Chizue, 39, returned to her home country last Friday for a 10-day mission to feed and rescue animals who were left behind after their owners within a 20-kilometre radius from the Fukushima facility were evacuated due to radiation concerns.

Earlier this week, Japan raised the severity rating of its nuclear situation to the maximum seven – the same level of the 1986 Chernobyl disaster.

Chizue told PAN before leaving that she planned to stay at her parents’ home in Niigata – which is 200 km from the plant – and use her father’s car to drive to the exclusion zone daily.

Wearing painter’s coveralls, a mask and gloves, Chizue said she would leave food for deserted pets and attempt to catch those that could be driven to shelters.

Kelly said he has spoken with his wife every day, and she sounds better with each conversation.

“You can hear it in her voice every time,” he said. “I think she just gets stronger to make me feel better, but I think she’s also just getting better at taking it.”

Farm animalsChizue has been working with a Japanese friend who is driving dogs to a Tokyo shelter, Kelly said, and the two have also met with other volunteers doing similar work.
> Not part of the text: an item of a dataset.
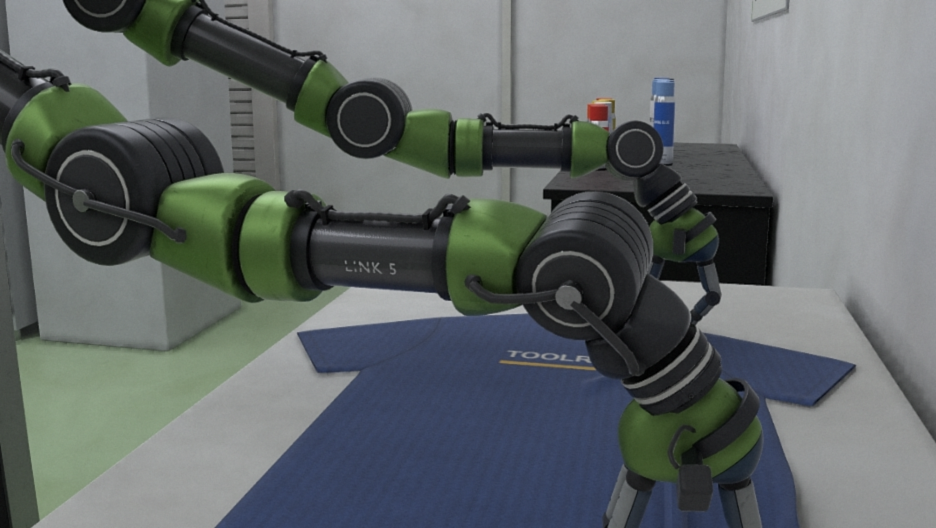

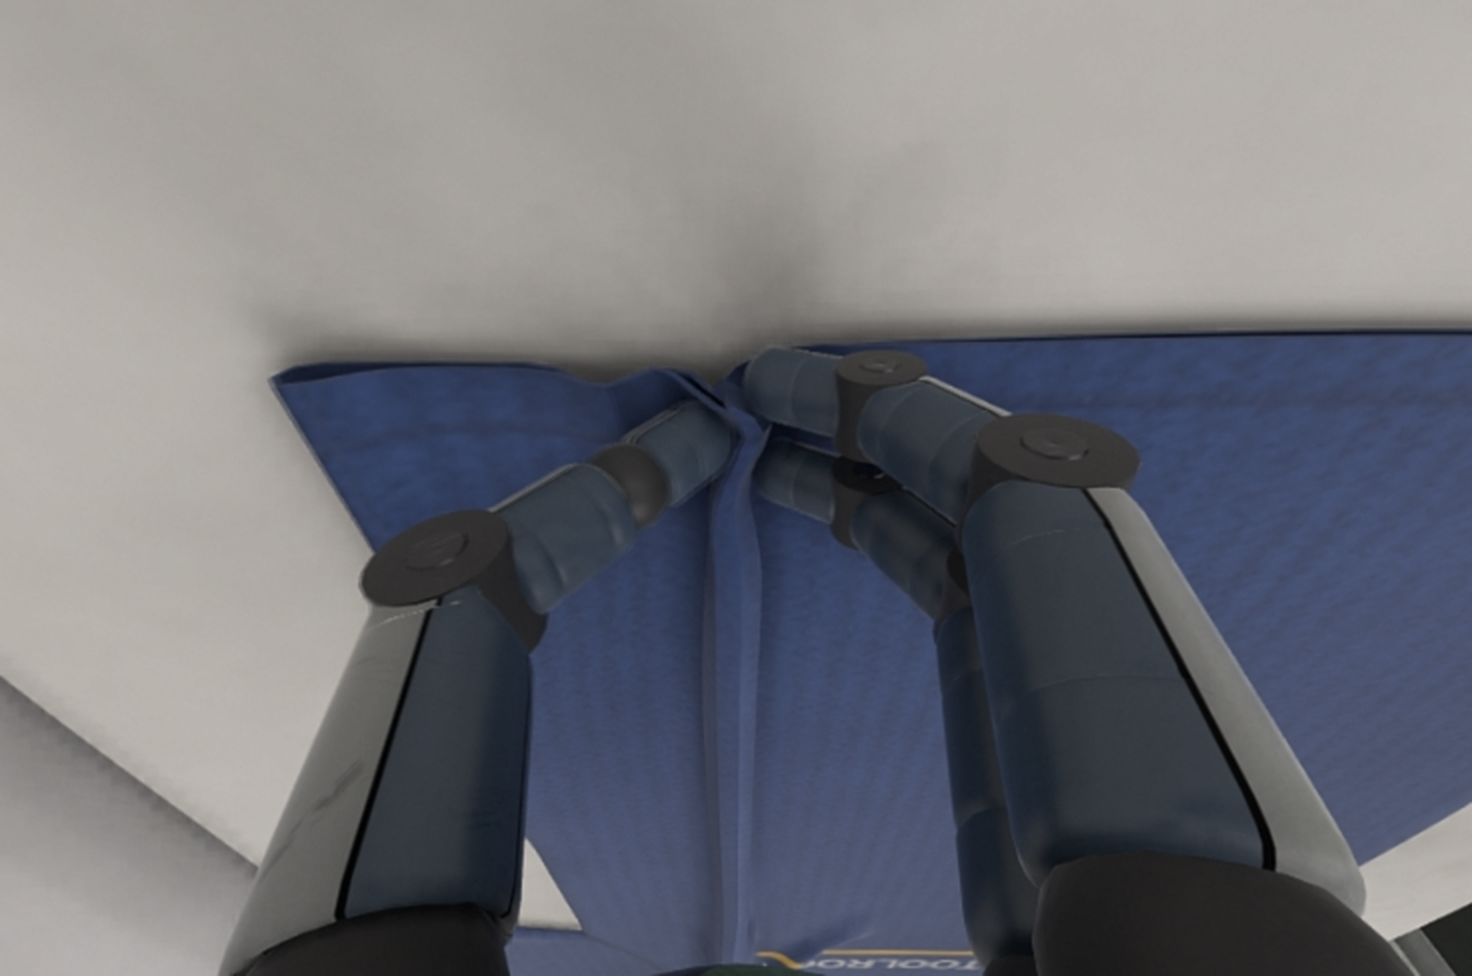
“They’re all communicating with each other through the Internet,” he said.

Some of the volunteers have been given specific locations to search by evacuees eager to reunite with their pets.

“The owners or the people that live in the area, a lot of the time they’re contacting this group and they would give them their address.”
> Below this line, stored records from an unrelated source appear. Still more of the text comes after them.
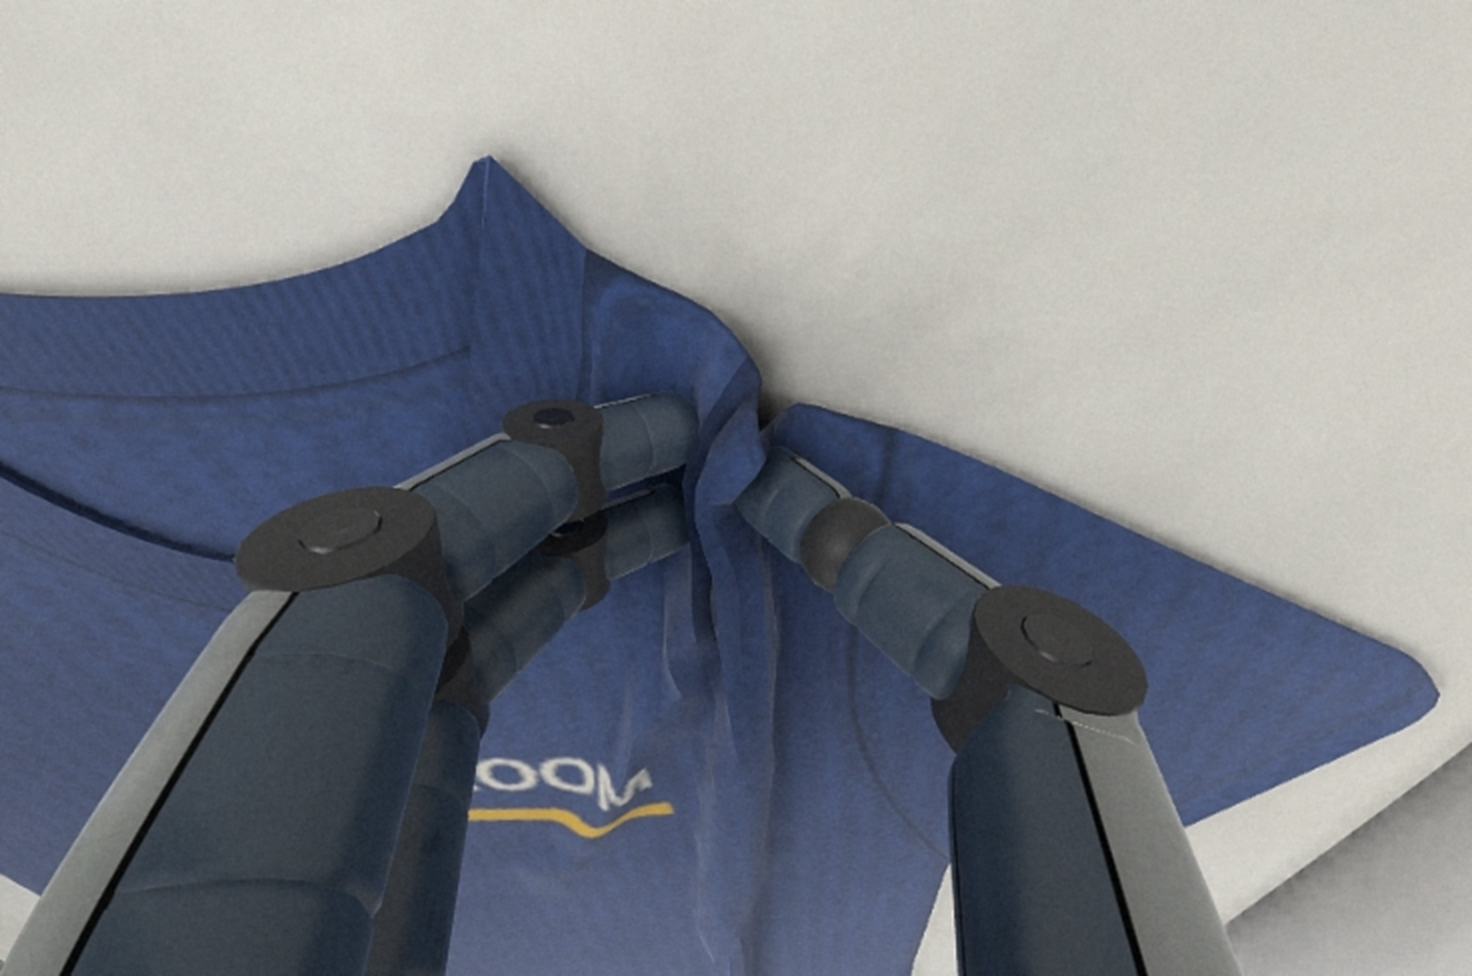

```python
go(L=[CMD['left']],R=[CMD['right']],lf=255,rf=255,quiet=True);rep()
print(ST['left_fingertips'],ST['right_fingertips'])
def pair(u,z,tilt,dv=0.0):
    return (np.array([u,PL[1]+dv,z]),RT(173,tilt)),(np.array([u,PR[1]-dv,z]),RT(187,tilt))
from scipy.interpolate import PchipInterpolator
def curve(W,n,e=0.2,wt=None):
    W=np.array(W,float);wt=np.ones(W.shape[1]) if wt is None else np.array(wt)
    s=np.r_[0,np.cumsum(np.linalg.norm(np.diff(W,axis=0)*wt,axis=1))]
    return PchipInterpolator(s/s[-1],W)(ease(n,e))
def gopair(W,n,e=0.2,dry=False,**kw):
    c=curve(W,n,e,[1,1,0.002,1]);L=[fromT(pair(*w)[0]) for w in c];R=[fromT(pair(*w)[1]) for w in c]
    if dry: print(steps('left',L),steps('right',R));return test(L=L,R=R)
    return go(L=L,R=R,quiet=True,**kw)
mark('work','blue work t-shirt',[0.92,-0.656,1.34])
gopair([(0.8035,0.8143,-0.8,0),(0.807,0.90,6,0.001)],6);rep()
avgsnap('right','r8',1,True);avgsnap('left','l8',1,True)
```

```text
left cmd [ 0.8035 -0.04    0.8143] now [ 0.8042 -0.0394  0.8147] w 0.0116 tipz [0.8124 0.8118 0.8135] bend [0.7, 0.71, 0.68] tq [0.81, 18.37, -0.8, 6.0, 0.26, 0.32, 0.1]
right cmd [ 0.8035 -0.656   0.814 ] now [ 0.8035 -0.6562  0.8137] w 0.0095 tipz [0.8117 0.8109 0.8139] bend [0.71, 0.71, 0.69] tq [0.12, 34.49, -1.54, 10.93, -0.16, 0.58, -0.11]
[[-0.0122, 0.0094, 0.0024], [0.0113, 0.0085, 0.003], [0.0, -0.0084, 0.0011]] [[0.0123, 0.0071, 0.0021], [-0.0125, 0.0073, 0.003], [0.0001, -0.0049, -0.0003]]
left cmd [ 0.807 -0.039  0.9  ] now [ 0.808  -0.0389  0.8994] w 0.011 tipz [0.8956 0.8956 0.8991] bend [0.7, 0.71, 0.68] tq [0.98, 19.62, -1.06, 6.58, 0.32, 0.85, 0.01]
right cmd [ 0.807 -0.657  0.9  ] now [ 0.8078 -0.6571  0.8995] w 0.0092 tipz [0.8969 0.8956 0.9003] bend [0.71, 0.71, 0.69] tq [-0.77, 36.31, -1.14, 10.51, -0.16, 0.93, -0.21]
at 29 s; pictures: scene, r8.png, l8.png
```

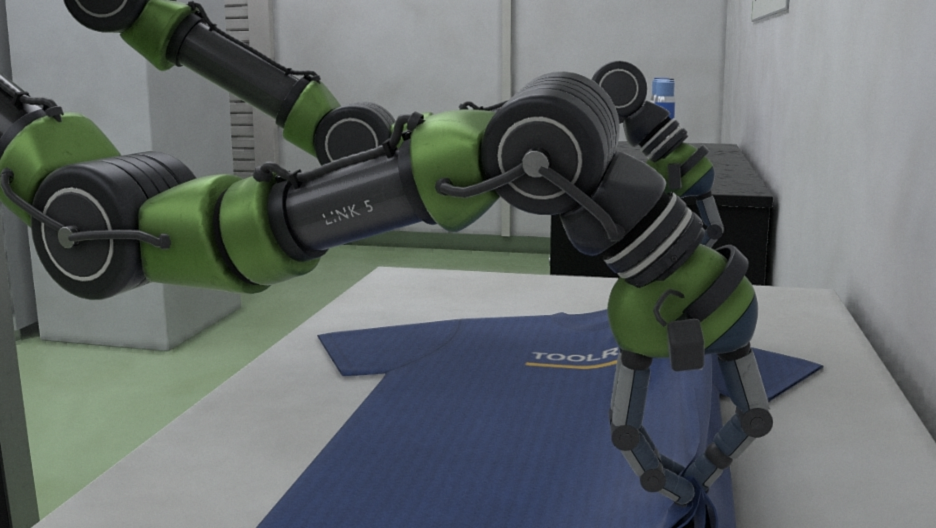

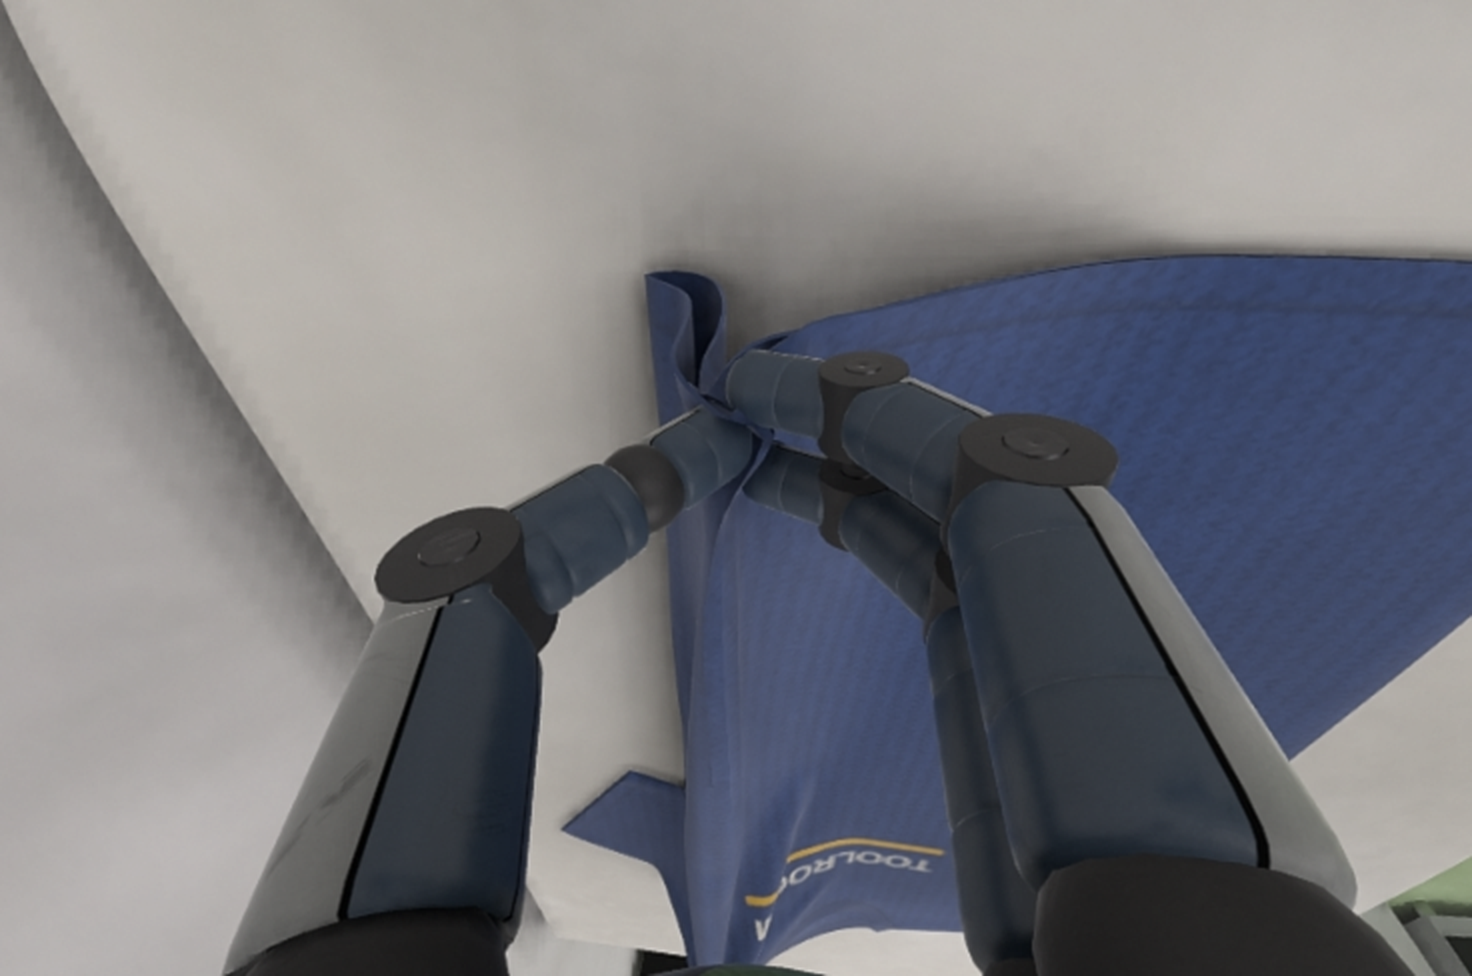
Chizue – who told PAN last week that she planned to travel within five kilometres of the plant – was spotted by workers at the nuclear facility, who gave her better protective gear, Kelly said.

And while she is aware of the recently heightened radiation level, she doesn’t plan on leaving early.

“She’s staying, but she’s not being stupid,” Kelly said, noting she is being checked for radiation at screening stations. “She’s not being dumb about it, she is using caution.”

Chizue has felt numerous earthquakes during her trip – in one night, there were seven – and they’re not like those that regularly occurred throughout her childhood.

“She said they’re getting worse every day,” Kelly said. “When she was out in the zone for the first time, she said she could hear the earthquake before it started. She said she looked up and even the colour of the sky was different. She said you could feel it and hear it before it happened.

“She’s never experienced that before.”

Despite the disturbances, she is continuing the work she set out to do.

Kelly said Chizue has come across many animals, including an evasive white dog who would run off with any food she threw to it. When Chizue followed the dog, she discovered it was giving the food to other sick dogs. Chizue fed those dogs in hopes the white one would then eat, but it would instead search out more ill dogs to give its share to.

“That dog kept helping her find them,” Kelly said.

But it’s the farm animals that have really struck a chord with Chizue.

Kelly said many of the volunteers have been told not to feed or kill them because the farmers won’t receive insurance compensation unless the animals die naturally.

Farm animalsChizue and her friend are shooting a video they plan to post on YouTube exposing the situation, in hopes people will help once they see it.

Kelly said the drive Chizue is exhibiting is not unusual. He said she has been volunteering as a dog walker at the BC SPCA every Monday for the last 12 years, and even closes her restaurant – Yucca Tree Café on Johnston Road – Mondays so as not to miss her shift.

Since arriving in Japan, Chizue has been working long hours – sleeping only six hours over one three-day period, he said.

She plans to spend an upcoming night sleeping in her car in the evacuation zone rather than making the long drive back to her parents’ house.

“The way she describes it is probably more than you can imagine,” Kelly said of her experience.

“I’m not sure how to feel. I have to admit I don’t think I would’ve done it. But she’s more determined.”